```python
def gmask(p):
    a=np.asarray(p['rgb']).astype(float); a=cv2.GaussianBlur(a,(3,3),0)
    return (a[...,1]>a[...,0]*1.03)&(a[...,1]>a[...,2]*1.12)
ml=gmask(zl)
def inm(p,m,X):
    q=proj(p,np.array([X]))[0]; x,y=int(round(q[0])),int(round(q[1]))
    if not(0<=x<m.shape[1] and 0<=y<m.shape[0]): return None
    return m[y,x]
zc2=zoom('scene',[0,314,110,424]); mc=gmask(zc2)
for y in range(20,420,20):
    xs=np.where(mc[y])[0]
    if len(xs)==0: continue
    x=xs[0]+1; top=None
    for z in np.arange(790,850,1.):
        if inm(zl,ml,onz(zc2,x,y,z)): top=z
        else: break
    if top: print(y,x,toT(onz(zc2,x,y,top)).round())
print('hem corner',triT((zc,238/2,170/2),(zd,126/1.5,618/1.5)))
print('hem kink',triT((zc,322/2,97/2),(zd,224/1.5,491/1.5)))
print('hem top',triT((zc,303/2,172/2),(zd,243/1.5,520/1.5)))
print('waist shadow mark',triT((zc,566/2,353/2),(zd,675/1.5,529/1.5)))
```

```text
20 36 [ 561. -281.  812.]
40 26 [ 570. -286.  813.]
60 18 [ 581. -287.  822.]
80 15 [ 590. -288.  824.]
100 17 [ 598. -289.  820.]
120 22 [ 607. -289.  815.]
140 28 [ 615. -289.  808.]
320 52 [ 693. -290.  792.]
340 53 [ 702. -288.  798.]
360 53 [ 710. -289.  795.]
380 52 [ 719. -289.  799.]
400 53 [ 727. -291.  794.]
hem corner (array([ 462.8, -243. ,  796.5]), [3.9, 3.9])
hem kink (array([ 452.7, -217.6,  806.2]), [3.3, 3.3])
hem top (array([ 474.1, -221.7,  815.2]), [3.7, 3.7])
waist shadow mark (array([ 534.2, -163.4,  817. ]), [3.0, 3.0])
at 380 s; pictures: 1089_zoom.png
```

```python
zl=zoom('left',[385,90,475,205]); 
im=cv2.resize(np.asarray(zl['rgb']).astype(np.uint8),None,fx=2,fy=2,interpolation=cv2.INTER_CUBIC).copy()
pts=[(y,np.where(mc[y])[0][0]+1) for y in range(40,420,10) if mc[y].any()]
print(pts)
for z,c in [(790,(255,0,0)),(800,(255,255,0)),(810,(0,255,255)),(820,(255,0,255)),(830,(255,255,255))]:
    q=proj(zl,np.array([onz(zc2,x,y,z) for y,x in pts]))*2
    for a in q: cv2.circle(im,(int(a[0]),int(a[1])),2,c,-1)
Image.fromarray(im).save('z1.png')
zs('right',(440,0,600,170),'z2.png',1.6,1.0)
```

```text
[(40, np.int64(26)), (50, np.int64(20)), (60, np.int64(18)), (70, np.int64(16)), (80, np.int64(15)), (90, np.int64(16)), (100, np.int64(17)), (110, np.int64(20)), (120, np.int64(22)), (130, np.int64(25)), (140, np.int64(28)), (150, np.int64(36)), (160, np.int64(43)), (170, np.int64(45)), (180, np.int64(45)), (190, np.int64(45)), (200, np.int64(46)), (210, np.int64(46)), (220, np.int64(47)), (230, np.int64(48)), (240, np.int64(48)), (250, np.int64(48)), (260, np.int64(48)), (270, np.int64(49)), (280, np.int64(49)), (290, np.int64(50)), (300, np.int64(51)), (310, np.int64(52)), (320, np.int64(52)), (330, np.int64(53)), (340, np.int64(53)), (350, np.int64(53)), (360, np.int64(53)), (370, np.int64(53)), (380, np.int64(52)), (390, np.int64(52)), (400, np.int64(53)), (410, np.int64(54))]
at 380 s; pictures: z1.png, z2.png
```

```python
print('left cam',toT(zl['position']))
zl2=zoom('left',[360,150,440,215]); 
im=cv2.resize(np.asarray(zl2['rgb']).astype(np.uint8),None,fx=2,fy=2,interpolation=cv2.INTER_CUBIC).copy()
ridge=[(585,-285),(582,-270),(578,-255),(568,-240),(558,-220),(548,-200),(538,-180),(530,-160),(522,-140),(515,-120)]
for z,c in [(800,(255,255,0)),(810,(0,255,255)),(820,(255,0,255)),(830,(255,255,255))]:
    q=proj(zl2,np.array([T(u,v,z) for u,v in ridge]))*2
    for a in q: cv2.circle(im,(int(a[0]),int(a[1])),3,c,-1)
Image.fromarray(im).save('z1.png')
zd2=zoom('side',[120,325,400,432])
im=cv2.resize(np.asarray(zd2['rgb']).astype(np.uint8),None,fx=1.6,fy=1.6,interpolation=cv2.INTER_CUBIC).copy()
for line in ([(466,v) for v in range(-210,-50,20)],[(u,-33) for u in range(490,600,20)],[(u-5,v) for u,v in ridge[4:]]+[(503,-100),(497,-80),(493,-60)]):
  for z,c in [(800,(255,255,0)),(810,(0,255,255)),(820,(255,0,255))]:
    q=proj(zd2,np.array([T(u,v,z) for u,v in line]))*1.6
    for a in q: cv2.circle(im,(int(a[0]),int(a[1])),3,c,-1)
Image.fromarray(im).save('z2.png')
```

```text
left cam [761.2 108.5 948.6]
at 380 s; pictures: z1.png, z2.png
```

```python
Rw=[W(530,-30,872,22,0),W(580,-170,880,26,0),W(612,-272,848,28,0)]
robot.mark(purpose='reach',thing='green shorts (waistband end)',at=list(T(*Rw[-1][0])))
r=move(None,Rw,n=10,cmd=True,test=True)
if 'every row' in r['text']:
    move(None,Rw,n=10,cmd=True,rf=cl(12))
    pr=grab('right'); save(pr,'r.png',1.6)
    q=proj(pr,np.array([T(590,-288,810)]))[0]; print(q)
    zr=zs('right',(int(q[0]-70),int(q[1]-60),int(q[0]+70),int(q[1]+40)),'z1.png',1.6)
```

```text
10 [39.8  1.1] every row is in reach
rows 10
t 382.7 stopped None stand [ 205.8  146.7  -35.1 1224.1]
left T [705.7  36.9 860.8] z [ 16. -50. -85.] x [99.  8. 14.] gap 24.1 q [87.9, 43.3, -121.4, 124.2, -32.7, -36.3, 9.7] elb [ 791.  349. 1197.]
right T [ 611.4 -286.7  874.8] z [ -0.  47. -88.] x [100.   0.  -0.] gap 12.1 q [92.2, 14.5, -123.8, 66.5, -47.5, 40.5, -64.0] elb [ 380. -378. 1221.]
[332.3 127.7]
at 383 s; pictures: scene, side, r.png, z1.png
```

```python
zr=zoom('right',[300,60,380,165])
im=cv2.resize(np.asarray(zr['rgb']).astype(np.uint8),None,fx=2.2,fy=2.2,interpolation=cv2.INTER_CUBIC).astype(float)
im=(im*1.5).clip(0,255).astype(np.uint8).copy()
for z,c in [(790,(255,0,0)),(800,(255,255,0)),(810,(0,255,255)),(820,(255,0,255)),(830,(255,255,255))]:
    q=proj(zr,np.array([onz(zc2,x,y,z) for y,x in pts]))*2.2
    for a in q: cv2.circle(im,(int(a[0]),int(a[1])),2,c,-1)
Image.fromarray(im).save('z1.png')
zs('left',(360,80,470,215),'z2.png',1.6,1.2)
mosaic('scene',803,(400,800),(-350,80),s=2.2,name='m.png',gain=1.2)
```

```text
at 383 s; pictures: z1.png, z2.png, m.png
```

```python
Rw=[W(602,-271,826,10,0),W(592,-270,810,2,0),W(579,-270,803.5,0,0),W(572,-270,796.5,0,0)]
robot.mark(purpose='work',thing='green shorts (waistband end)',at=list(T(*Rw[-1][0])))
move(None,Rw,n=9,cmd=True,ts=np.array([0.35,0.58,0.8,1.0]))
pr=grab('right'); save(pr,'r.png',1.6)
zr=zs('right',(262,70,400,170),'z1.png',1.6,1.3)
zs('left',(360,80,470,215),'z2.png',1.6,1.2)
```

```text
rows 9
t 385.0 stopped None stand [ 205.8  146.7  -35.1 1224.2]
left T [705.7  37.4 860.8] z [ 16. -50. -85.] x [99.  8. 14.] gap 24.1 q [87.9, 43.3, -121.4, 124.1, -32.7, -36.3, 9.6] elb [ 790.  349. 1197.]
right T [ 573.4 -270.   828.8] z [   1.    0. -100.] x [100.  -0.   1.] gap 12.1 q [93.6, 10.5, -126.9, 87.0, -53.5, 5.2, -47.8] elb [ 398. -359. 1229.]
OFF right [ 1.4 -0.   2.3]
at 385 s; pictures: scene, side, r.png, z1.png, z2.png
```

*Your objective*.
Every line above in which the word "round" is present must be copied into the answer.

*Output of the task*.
    q=proj(p,np.array([X]))[0]; x,y=int(round(q[0])),int(round(q[1]))
    if top: print(y,x,toT(onz(zc2,x,y,top)).round())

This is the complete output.